UN ambassadors in Sudan have met with strong opposition from tribal leaders to the deployment of troops in Darfur, including threats of holy war, BBC Online reports Saturday.
The UN wants to take over peacekeeping efforts in Darfur to help implement a recent peace deal signed between the government and the main rebel force.
But one tribal leader has threatened to call for jihad if non-African troops intervene in the war-torn region. – If a UN force is sent here, I will call for jihad, warned Muwad Jalalabin, chief of the Barty tribe.
Any deployment of non-African forces in the region would be considered as “foreign occupation”, he said in el-Fasher, the main town in north Darfur.
The conflict has claimed some 200.000 lives in the past three years and more than two million has been displaced by the fighting. Some 7.000 African Union (AU) troops are currently stationed in the war-torn western region, but they are under-funded and poorly equipped.
However, Khartoum has made clear that it would prefer the AU peacekeepers to be given more support rather than allow a UN force into the region.
Meanwhile, members of Security Council delegation toured Darfur and met with tribal leaders, relief workers and government officials over the proposal.
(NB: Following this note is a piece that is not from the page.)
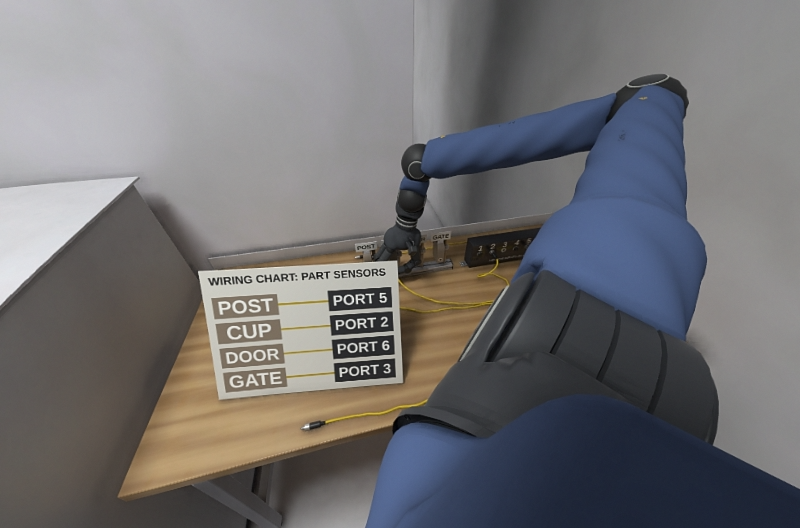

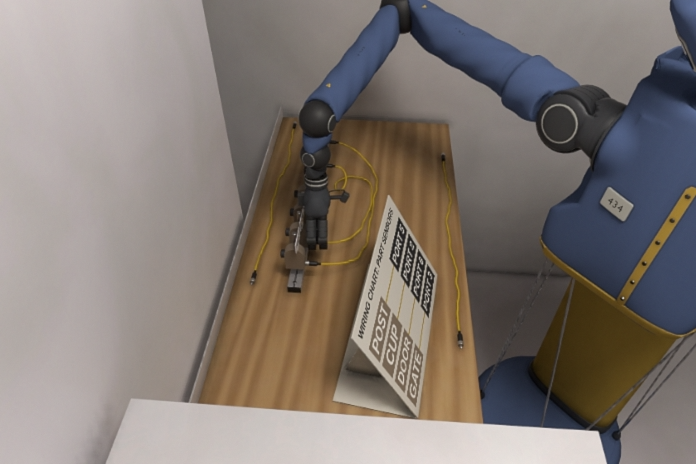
The 15-strong delegation, which includes envoys from the five permanent council members, arrived in Sudan on Monday in a bid to try and to persuade Khartoum to accept the plan.
Following talks in the capital, UN delegates travelled to Darfur but were forced to abandon plans to visit refugee camps in the area over security concerns.
Since then, some 200,000 people have been killed and more than two million displaced by the fighting.